WASHINGTON – At first glance, it looks like your average smartphone. But this palm-sized device is a medical marvel that has the potential to revolutionize treatment for Type 1 diabetes.
Sixteen-year-old Kate Lucas of Alexandria, Va., got a chance to try this treatment, firsthand. Lucas, a student at St. Stephen’s and St. Agnes School, was one of the first young diabetics in the country to test what’s being billed as an “artificial pancreas.”
“It controlled my blood sugar a lot better than I can by myself,” says Lucas about the device. “It was really liberating, it was like I didn’t have to worry about anything, which is just so different from everyday life.”
The artificial pancreas is actually the marriage of two existing pieces of technology: a continuous glucose monitor and an insulin pump. The device, which resembles a Android smartphone, enables the monitor and the pump to communicate with each other wirelessly.
␎
An image of the artificial pancreas. (Courtesy of JDRF)
That means a diabetic using the artificial pancreas no longer has to constantly calculate and respond to changes in his blood sugar levels. For a teenager like Kate Lucas, the devices’ smartphone appearance is a big plus.
“It was like holding a phone, which is something kids are really used to. That just made it easier,” she says.
The National Institutes of Health says 25.8 million Americans have diabetes. Of the 25.8 million, the Juvenile Diabetes Research Foundation (JDRF) estimates that as many as 3 million have Type 1 diabetes, a condition in which the body does not produce insulin, a hormone needed to convert sugar, starches and other food into energy needed for daily life.
Lucas tested the device at a two-day trial, conducted at the University of Virginia. The trial was funded in large part by the JDRF.
Her mother, Lynn Lucas, was the one who first heard about the trial and made the initial inquiry.
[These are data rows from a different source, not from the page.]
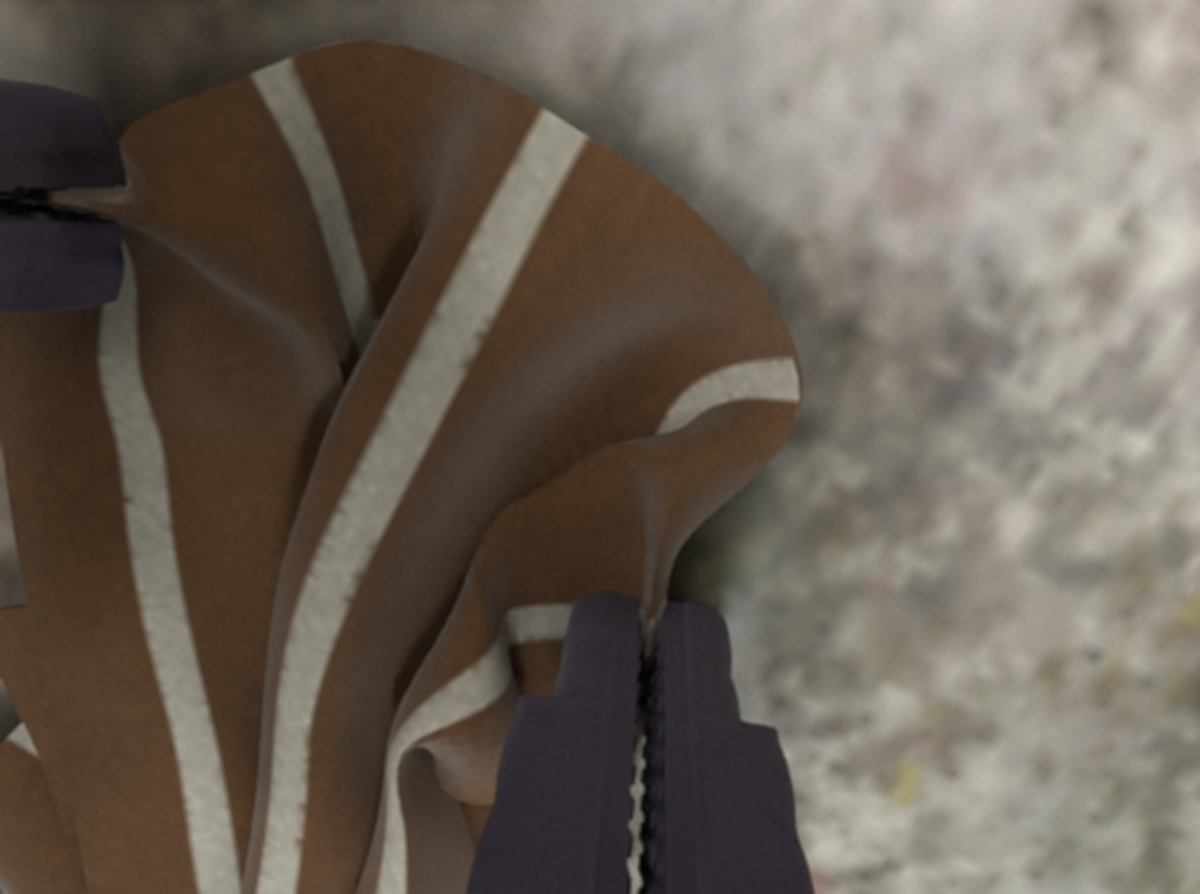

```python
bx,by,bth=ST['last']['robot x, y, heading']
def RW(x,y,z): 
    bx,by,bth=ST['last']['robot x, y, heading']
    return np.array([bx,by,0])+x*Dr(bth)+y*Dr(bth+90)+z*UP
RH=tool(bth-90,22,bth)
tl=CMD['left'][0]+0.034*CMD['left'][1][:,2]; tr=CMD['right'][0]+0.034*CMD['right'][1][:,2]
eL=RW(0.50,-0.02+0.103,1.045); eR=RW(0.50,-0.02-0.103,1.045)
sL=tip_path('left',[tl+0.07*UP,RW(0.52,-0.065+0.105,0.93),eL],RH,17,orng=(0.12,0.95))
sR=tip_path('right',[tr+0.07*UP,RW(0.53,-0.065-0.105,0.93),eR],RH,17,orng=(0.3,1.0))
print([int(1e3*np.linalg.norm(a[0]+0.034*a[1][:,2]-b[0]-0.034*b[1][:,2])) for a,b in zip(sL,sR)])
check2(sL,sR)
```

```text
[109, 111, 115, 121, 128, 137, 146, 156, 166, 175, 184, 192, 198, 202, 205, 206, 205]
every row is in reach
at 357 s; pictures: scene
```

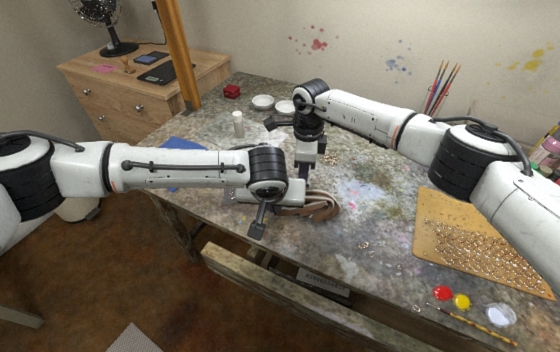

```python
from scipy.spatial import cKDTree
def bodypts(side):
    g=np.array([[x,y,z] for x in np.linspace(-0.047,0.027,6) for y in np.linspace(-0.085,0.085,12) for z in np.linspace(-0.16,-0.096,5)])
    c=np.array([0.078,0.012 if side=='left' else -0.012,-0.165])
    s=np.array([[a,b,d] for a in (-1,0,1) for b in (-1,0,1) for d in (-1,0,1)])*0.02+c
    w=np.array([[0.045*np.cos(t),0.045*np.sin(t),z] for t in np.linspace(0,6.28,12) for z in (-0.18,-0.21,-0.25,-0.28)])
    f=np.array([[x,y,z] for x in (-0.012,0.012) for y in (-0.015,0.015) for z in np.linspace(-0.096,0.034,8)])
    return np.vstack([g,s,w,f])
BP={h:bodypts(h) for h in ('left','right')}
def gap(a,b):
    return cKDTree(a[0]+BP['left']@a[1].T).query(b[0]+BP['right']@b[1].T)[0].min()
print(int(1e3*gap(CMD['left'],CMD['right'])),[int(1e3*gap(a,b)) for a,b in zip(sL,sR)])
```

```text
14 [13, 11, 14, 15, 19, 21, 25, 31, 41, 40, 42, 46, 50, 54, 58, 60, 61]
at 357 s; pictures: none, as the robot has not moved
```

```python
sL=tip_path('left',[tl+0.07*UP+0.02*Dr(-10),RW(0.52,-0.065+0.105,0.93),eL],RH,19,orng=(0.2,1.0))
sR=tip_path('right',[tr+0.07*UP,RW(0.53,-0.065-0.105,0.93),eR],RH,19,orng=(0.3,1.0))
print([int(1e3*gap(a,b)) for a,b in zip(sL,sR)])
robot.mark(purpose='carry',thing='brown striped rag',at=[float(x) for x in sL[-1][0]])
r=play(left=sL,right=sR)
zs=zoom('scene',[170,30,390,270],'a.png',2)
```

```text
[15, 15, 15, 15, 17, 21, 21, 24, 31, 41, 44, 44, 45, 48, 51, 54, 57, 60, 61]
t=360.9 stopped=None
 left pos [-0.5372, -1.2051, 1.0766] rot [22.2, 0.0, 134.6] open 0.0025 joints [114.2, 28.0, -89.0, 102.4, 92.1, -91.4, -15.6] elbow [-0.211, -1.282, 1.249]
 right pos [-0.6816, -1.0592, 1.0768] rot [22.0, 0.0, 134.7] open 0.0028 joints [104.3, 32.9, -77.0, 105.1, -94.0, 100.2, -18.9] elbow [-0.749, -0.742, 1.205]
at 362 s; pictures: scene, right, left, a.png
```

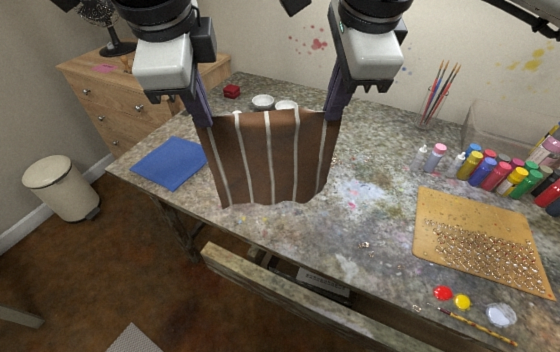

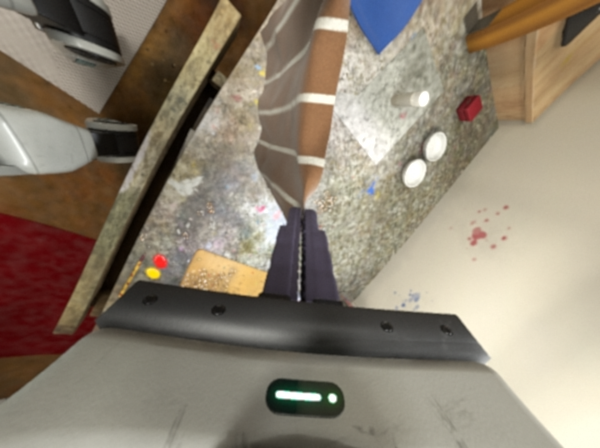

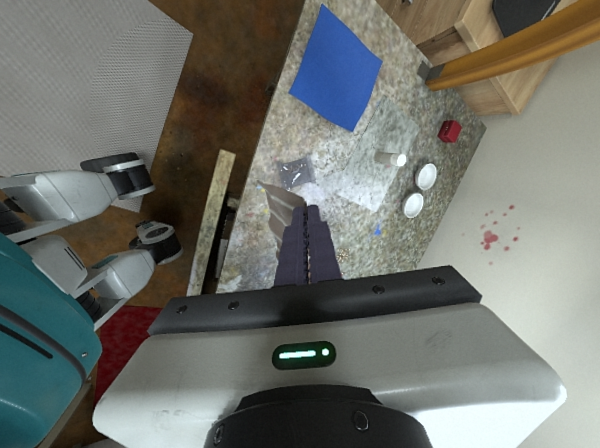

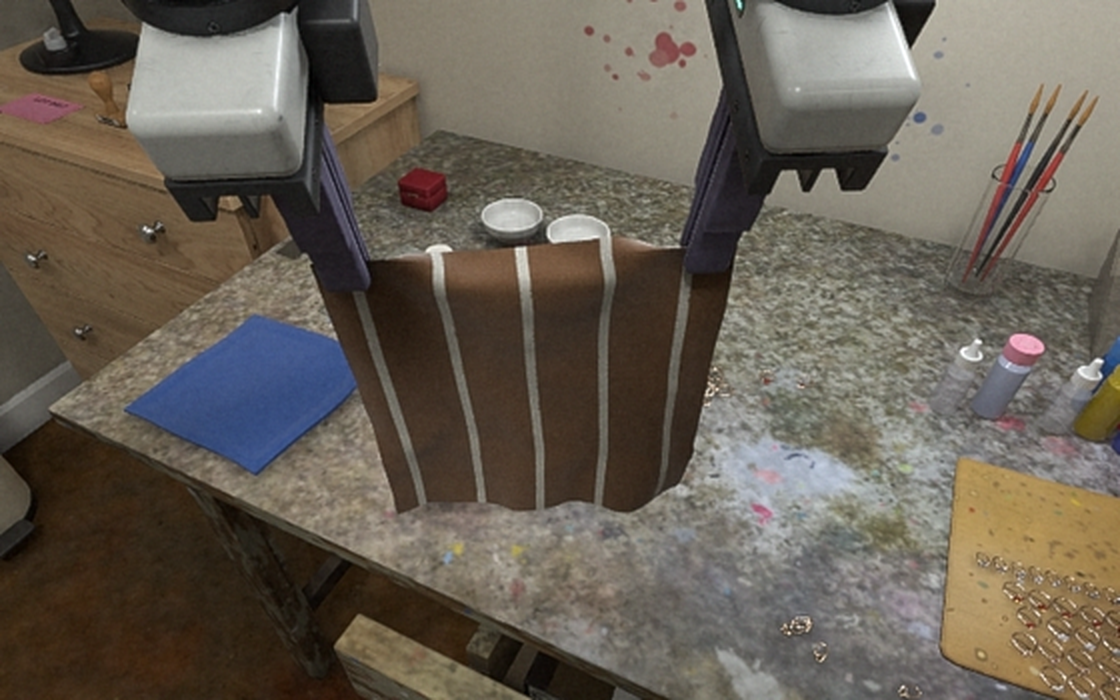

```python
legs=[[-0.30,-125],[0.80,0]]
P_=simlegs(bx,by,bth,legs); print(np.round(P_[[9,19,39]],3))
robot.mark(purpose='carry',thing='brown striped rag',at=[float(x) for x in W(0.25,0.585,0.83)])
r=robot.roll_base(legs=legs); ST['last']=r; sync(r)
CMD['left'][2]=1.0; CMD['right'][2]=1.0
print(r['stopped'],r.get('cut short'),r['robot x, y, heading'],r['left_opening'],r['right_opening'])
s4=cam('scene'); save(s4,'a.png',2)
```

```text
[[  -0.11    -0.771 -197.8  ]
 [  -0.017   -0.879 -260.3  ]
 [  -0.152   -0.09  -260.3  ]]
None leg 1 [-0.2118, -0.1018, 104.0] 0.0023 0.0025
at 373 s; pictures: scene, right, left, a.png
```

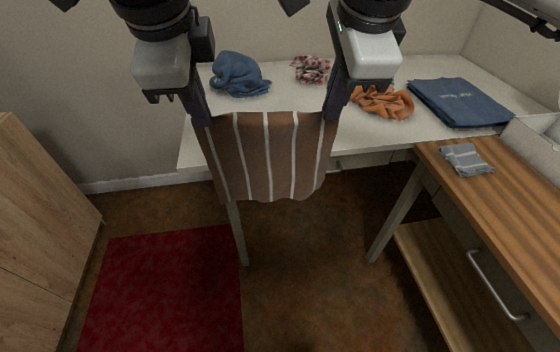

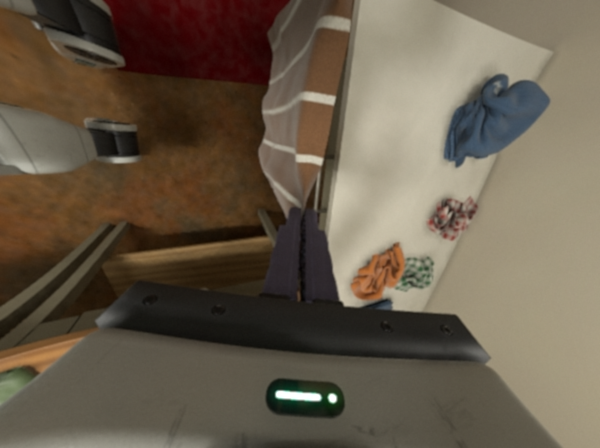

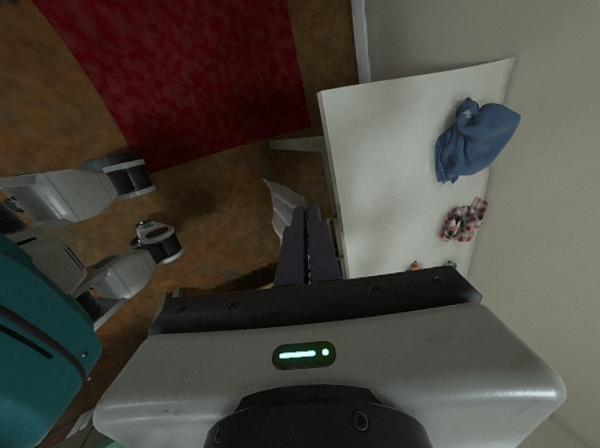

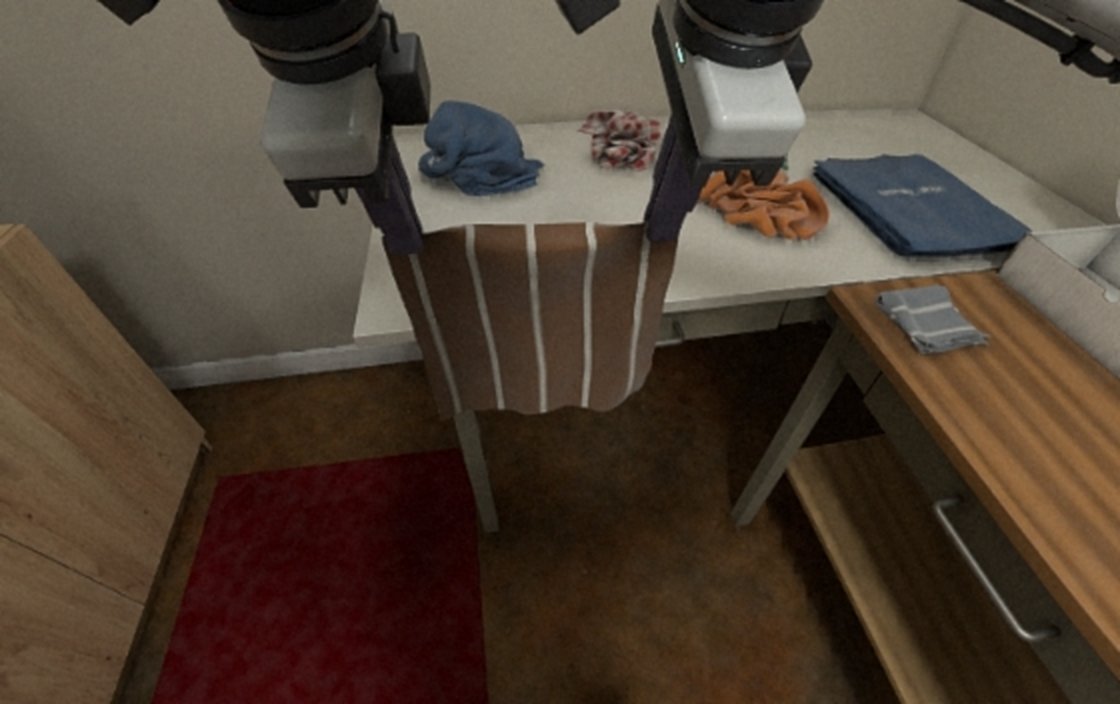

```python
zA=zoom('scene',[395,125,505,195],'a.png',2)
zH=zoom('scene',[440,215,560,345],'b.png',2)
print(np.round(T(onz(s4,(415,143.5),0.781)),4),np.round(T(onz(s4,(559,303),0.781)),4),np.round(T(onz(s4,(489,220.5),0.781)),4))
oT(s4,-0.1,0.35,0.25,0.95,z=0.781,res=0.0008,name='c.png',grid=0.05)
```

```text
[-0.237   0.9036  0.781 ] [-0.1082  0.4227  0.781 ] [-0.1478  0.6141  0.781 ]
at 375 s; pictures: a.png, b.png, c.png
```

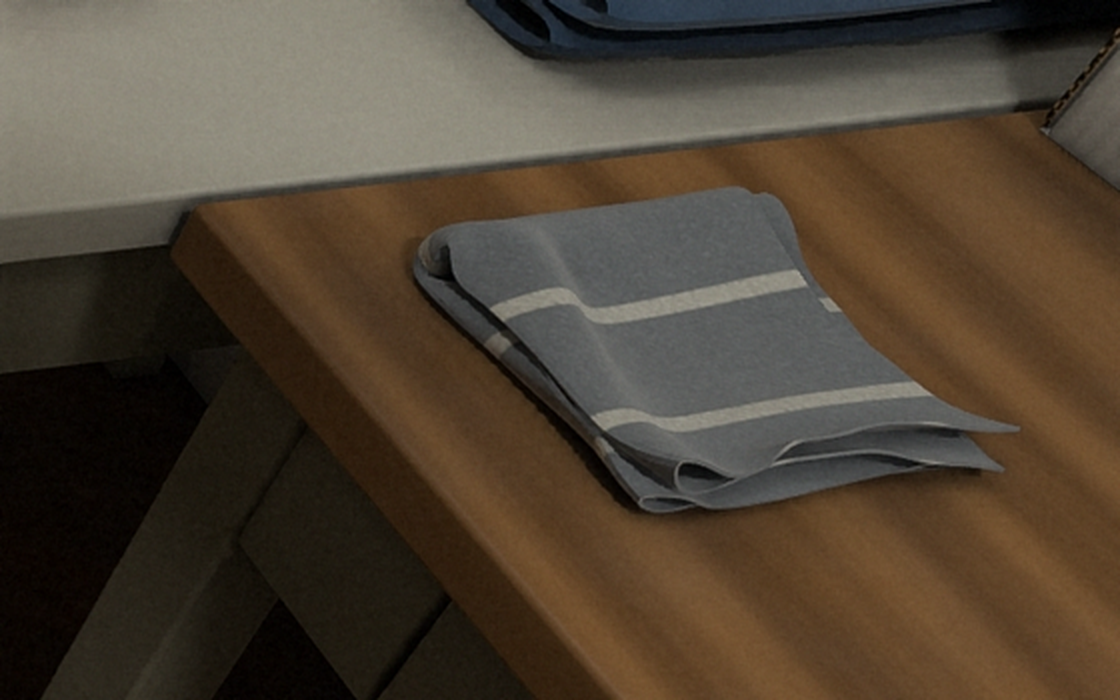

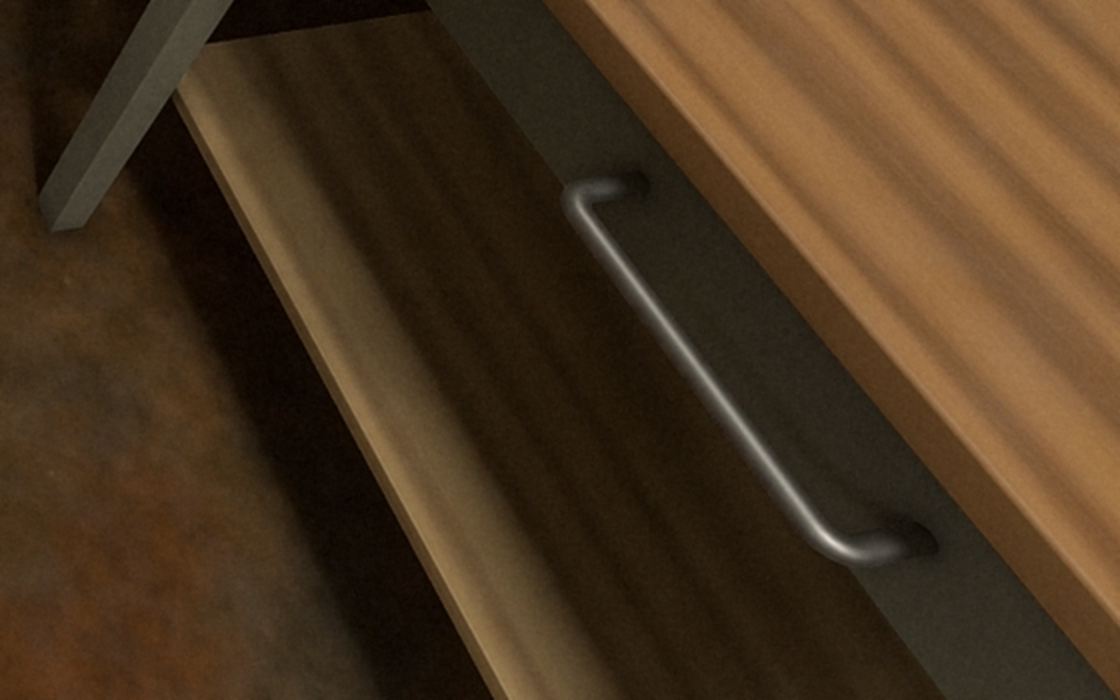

She says she is just amazed by the new technology.
“This will change the lives of people who live with Type 1 diabetes in an extraordinary way,” she says.
One thing that immediately struck her about the new device is its ability to do away with a nightmare scenario that many young diabetics face: that of the diabetic coma.
During sleep, diabetics’ blood glucose can drop to dangerously low levels. If they are not awake to monitor this drop, they risk entering a diabetic coma, a complication that causes unconsciousness.
“The sad fact is there are some kids every year in the United States who don’t wake up as a result of hypoglycemic lows during the night,” says Bill Parsons, a member of the research committee of the JDRF’s board of directors.
But this new technology can lessen the possibility of diabetic comas, since the artificial pancreas has the ability to automatically turn off the insulin pump for two hours when blood sugar levels dip too low.
“The science is really exploding and the artificial pancreas project is a great example of that,” Parsons says.
However, the big challenge now is to raise the money needed to develop new technology and get it to market, says Parsons. The Food and Drug Administration already approved the first artificial pancreas for Type 1 diabetes. Lucas’ trial was for the second generation device.
Ultimately, Parsons says the goal is to find a cure for diabetes. But Rich Lucas, Kate’s dad, says the artificial pancreas is a huge step forward for kids, including his daughter.
“It’s not a cure,” Lucas says. “But making the lives of Type 1 diabetes so much easier than it is now — to just take that off their mind for a day — is revolutionary.”
The JDRF 2013 Hope Gala will be held on Nov. 2 at the National Building Museum in D.C. Last year’s gala raised more than $1.2 million for diabetes research.